15/09/2019

Perna de pau, mão de ferro

A superação está em todos os lugares e acompanha a vida de cada um de nós.  Perna de[…]

A superação está em todos os lugares e acompanha a vida de cada um de nós. 

Perna de pau! Este era o apelido que os amigos de escola davam a mim quando jogávamos futebol nos tempos de colégio. Eu nunca fui feliz com a bola no pé: os amigos de turma não me deixavam esquecer isso: sempre me escalavam por último nas partidas de futebol.

Tínhamos 13 anos. Eu, sem fôlego profundo nos pulmões, adolescente nerd e tímido de nascimento, esperava alguém olhar para mim – ter esperança ou piedade – e me escalar para jogar no time da turma.

Como eu ficava por último nas escalações do time, estrava em campo com a vantagem dos adversários cansados. Mas coisa difícil era a bola chegar aos meus pés. Eu corria a quadra, a escola, o mundo inteiro atrás dela. Quando finalmente alcançava a bola (oba, peguei a bola!), uma leva de meninos lançava-se na direção da redonda para tirar de mim aquilo que eu mal havia tocado com os pés (ou teria sido com o coração!?).

 

Os jogos escolares

No meio do ano, vieram os Jogos Interclasses – o campeonato das salas de aula, a olimpíada dos alunos, a copa do mundo das turmas do colégio. Feliz, fui escalado na condição de reserva do zagueiro da minha turma. Os jogos seguiram: várias substituições e nada de mim.

Mas já na final do Interclasses, o diabo do nosso goleiro se machucou numa defesa espetacular e botaram a mim (nessas horas lembram da gente!), botaram a mim para proteger o gol e substituir o melhor goleiro do Interclasses.

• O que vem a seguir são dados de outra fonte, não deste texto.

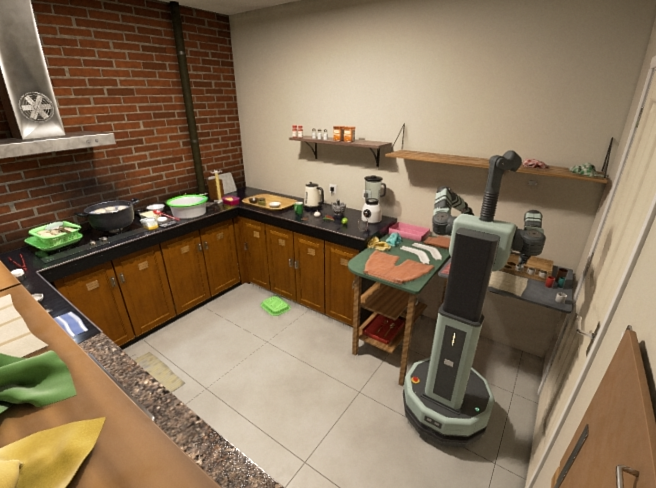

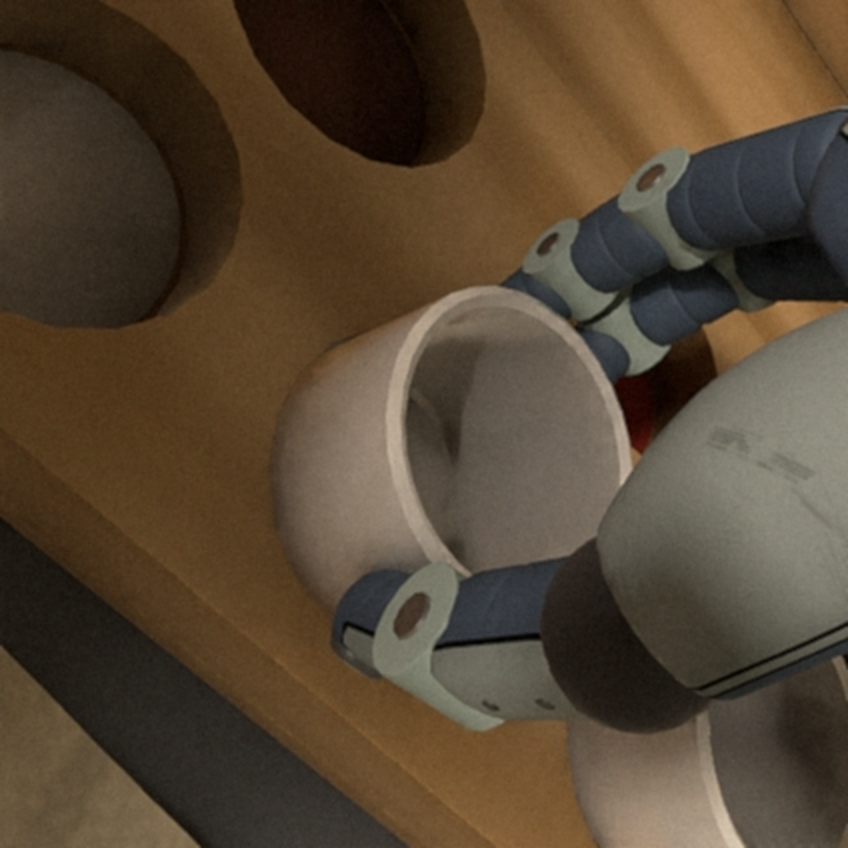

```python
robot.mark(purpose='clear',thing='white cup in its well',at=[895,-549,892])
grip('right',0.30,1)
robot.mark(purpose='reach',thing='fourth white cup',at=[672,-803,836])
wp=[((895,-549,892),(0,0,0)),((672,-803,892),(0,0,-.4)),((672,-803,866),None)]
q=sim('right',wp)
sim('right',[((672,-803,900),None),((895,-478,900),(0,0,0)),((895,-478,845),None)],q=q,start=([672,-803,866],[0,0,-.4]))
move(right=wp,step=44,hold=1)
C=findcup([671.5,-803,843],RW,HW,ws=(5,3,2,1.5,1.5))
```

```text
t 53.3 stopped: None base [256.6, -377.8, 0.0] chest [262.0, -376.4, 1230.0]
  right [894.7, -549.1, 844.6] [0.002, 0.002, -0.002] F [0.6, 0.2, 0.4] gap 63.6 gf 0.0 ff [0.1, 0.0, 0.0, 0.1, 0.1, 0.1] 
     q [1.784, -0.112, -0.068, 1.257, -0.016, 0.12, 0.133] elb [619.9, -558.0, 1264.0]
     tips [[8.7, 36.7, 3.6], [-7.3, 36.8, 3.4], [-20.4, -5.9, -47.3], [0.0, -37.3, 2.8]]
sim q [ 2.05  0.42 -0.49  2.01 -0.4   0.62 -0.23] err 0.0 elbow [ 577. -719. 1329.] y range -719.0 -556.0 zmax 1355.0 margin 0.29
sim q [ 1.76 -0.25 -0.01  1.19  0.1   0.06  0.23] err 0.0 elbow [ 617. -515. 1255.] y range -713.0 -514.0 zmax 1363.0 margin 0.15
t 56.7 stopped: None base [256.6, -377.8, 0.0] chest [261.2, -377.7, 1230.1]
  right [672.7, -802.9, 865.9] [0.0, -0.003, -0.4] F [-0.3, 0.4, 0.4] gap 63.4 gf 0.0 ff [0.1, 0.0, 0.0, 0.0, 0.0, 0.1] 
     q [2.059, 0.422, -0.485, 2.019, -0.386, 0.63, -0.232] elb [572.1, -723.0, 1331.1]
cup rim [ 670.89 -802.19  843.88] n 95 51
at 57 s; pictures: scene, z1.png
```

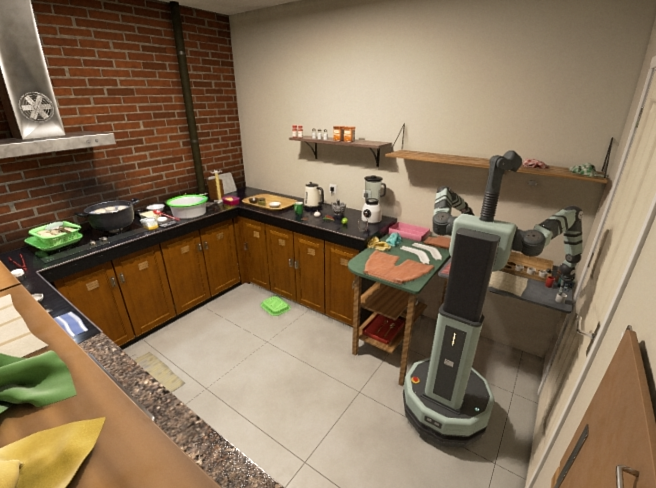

O jogo corria 0 x 0. Aí veio o pênalti duvidoso contra minha turma, contra mim. O garoto que ia bater o pênalti, chamavam-no de incrível Hulk: tinha uma bomba no pé, seu chute entortava a bola de tanta força empregada naquele coice humano.

Do outro lado do pênalti, estava eu, o reserva do zagueiro com a missão impossível de defender a bomba do Hulk. Sentia-me diante de um pelotão de fuzilamento. Era o incrível Hulk, o time dele, a escola dele que bateria o pênalti contra mim…

 

A hora da verdade

Silêncio mortal. O juiz sem juízo apita para Hulk matar o Homem-Formiga. O menino dá um chutão. A bola dispara a mil quilômetros por segundo. E eu tenho que decidir: “se eu defender a bola, serei louvado pelos colegas, querido pelas garotas, o novo herói da escola; porém, se eu falhar, serei excluído da existência colegial, reduzido a vilão odiado por todos e xingado pelo tempo que existir escola”. Tudo isso cogitei buscando a aprovação dos outros. No que eu parei para pensar, deixei de agir e… Gooool!

A vitória do Hulk passou por minhas mãos, bateu na trave e entrou no gol. Por conta disso, ganhei dos meus queridos colegas o irônico apelido de mão de ferro. No ano seguinte não participei do Interclasses da escola (mais crescido, vi que não tinha que provar nada a ninguém, senão a mim mesmo).

Vi também que meu talento não estava nos pés, mas nestas mãos que serviram naquele ano para torcer pelo futebol da minha turma e hoje servem para contar histórias como essa.